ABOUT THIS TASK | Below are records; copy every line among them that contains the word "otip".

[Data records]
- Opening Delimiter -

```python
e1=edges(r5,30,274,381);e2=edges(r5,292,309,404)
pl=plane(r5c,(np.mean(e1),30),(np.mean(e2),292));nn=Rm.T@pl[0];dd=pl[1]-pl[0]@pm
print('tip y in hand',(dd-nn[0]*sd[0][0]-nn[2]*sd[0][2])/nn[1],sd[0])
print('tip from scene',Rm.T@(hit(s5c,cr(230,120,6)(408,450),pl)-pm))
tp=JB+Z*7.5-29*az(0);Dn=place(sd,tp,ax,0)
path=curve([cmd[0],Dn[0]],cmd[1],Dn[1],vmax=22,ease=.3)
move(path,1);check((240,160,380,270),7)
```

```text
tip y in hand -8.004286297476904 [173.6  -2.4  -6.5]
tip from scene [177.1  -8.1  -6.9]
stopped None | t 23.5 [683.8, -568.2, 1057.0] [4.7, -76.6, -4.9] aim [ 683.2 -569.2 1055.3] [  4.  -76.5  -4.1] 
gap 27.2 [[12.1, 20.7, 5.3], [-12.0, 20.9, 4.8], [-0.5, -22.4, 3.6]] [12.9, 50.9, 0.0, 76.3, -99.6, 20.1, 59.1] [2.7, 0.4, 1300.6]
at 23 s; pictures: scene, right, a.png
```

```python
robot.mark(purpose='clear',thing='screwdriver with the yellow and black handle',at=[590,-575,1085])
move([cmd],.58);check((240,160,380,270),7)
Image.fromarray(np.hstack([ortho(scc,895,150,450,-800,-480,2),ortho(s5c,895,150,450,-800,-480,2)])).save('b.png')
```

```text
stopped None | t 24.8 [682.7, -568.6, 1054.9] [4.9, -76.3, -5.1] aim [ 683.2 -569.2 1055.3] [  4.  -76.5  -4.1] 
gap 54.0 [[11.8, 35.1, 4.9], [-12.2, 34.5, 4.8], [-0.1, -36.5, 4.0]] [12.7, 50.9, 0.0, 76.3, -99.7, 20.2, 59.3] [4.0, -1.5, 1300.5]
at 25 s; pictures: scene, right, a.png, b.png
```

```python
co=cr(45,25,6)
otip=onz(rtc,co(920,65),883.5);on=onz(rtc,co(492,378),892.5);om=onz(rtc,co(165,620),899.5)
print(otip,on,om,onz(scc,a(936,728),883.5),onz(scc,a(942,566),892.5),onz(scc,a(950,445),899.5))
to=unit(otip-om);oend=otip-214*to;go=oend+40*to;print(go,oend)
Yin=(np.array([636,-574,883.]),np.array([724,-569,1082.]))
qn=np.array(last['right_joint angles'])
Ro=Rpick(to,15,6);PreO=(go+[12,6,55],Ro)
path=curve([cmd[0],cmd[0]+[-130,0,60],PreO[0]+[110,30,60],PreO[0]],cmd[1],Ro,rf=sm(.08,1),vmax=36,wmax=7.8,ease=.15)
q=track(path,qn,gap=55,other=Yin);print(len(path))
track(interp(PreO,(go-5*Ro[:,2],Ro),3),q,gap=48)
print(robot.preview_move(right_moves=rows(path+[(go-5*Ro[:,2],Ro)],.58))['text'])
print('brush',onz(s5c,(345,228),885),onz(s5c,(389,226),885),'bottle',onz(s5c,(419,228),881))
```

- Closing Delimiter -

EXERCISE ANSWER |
otip=onz(rtc,co(920,65),883.5);on=onz(rtc,co(492,378),892.5);om=onz(rtc,co(165,620),899.5)
print(otip,on,om,onz(scc,a(936,728),883.5),onz(scc,a(942,566),892.5),onz(scc,a(950,445),899.5))
to=unit(otip-om);oend=otip-214*to;go=oend+40*to;print(go,oend)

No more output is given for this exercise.